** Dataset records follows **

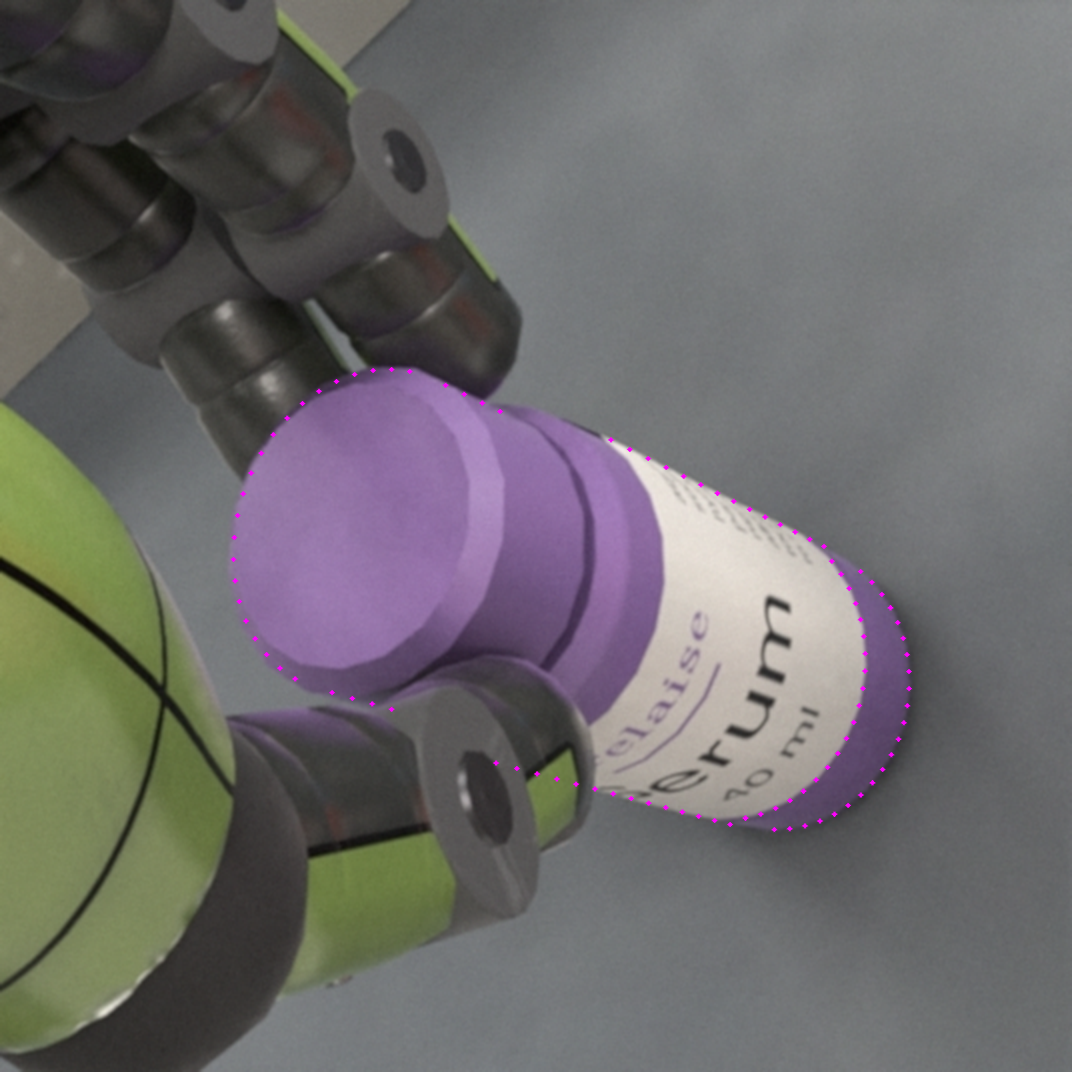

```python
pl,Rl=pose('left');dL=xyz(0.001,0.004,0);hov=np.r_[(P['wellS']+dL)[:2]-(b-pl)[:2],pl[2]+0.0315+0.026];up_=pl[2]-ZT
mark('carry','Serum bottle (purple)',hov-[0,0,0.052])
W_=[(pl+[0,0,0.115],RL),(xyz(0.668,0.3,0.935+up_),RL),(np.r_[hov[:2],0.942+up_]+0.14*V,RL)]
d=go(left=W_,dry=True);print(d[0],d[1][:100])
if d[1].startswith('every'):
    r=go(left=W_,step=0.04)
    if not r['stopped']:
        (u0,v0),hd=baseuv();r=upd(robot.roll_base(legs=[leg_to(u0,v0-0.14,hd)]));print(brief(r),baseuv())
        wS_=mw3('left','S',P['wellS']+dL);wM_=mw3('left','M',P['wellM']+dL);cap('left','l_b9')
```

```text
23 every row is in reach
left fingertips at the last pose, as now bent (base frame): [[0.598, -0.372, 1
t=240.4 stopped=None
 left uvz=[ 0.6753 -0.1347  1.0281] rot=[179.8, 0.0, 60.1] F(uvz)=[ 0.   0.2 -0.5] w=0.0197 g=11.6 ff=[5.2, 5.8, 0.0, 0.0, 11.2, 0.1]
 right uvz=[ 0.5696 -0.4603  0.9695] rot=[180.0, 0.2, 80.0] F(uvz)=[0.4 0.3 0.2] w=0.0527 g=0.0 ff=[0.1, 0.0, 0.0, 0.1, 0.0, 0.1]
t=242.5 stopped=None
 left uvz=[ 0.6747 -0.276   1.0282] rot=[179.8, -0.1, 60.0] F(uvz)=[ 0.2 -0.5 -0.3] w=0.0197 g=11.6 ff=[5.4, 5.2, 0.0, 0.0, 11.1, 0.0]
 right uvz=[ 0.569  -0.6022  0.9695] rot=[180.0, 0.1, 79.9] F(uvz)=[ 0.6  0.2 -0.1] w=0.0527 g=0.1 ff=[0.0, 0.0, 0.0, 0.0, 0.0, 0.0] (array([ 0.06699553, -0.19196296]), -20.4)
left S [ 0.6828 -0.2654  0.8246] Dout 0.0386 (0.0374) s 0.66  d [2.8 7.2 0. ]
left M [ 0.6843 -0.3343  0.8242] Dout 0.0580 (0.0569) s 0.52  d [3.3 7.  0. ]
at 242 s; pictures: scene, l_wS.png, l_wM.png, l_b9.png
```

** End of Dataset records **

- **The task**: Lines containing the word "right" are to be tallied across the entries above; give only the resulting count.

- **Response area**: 2